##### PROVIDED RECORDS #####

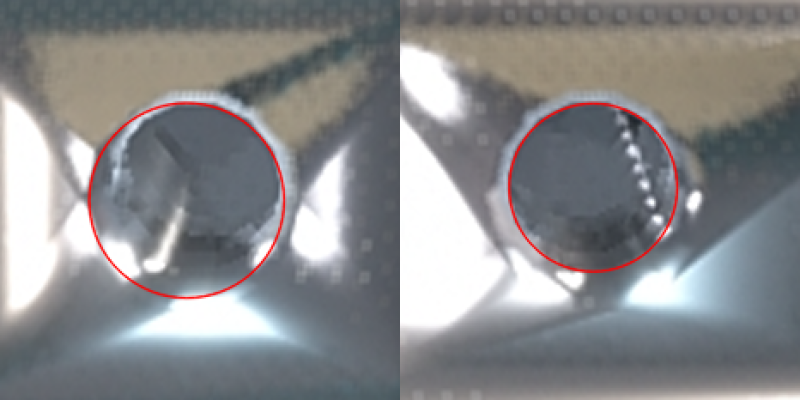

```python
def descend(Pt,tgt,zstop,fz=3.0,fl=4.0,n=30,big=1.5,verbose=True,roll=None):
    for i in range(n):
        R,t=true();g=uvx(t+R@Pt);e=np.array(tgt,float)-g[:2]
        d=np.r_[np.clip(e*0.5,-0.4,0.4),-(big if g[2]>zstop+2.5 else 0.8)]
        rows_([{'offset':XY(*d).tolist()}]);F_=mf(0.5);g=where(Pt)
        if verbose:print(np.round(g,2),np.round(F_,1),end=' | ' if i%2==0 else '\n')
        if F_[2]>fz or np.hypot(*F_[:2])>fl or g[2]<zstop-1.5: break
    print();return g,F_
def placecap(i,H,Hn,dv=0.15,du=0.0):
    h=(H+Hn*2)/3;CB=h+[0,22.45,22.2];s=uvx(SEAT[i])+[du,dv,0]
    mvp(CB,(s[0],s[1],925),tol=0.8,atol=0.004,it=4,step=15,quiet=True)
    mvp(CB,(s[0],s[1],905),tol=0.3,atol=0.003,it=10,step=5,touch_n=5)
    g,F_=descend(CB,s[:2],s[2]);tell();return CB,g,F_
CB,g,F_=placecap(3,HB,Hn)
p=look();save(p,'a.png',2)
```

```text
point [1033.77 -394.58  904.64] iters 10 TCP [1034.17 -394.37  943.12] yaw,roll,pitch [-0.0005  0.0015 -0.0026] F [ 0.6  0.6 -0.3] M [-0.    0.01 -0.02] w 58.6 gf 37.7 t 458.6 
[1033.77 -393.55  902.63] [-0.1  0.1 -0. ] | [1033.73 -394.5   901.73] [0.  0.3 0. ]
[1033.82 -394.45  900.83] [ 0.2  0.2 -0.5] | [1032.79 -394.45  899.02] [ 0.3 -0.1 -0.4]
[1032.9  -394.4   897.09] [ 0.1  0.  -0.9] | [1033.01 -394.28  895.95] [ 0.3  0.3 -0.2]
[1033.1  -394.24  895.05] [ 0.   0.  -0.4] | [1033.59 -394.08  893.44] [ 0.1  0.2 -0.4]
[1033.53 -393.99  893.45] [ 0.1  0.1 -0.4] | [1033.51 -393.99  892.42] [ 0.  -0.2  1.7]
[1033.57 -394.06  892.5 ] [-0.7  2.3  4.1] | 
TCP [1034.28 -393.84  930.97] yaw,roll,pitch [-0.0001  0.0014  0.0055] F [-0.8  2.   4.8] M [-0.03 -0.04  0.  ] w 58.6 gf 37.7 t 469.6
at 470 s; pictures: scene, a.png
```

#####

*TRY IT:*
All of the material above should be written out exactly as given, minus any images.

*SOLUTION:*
```python
def descend(Pt,tgt,zstop,fz=3.0,fl=4.0,n=30,big=1.5,verbose=True,roll=None):
    for i in range(n):
        R,t=true();g=uvx(t+R@Pt);e=np.array(tgt,float)-g[:2]
        d=np.r_[np.clip(e*0.5,-0.4,0.4),-(big if g[2]>zstop+2.5 else 0.8)]
        rows_([{'offset':XY(*d).tolist()}]);F_=mf(0.5);g=where(Pt)
        if verbose:print(np.round(g,2),np.round(F_,1),end=' | ' if i%2==0 else '\n')
        if F_[2]>fz or np.hypot(*F_[:2])>fl or g[2]<zstop-1.5: break
    print();return g,F_
def placecap(i,H,Hn,dv=0.15,du=0.0):
    h=(H+Hn*2)/3;CB=h+[0,22.45,22.2];s=uvx(SEAT[i])+[du,dv,0]
    mvp(CB,(s[0],s[1],925),tol=0.8,atol=0.004,it=4,step=15,quiet=True)
    mvp(CB,(s[0],s[1],905),tol=0.3,atol=0.003,it=10,step=5,touch_n=5)
    g,F_=descend(CB,s[:2],s[2]);tell();return CB,g,F_
CB,g,F_=placecap(3,HB,Hn)
p=look();save(p,'a.png',2)
```

```text
point [1033.77 -394.58  904.64] iters 10 TCP [1034.17 -394.37  943.12] yaw,roll,pitch [-0.0005  0.0015 -0.0026] F [ 0.6  0.6 -0.3] M [-0.    0.01 -0.02] w 58.6 gf 37.7 t 458.6 
[1033.77 -393.55  902.63] [-0.1  0.1 -0. ] | [1033.73 -394.5   901.73] [0.  0.3 0. ]
[1033.82 -394.45  900.83] [ 0.2  0.2 -0.5] | [1032.79 -394.45  899.02] [ 0.3 -0.1 -0.4]
[1032.9  -394.4   897.09] [ 0.1  0.  -0.9] | [1033.01 -394.28  895.95] [ 0.3  0.3 -0.2]
[1033.1  -394.24  895.05] [ 0.   0.  -0.4] | [1033.59 -394.08  893.44] [ 0.1  0.2 -0.4]
[1033.53 -393.99  893.45] [ 0.1  0.1 -0.4] | [1033.51 -393.99  892.42] [ 0.  -0.2  1.7]
[1033.57 -394.06  892.5 ] [-0.7  2.3  4.1] | 
TCP [1034.28 -393.84  930.97] yaw,roll,pitch [-0.0001  0.0014  0.0055] F [-0.8  2.   4.8] M [-0.03 -0.04  0.  ] w 58.6 gf 37.7 t 469.6
at 470 s; pictures: scene, a.png
```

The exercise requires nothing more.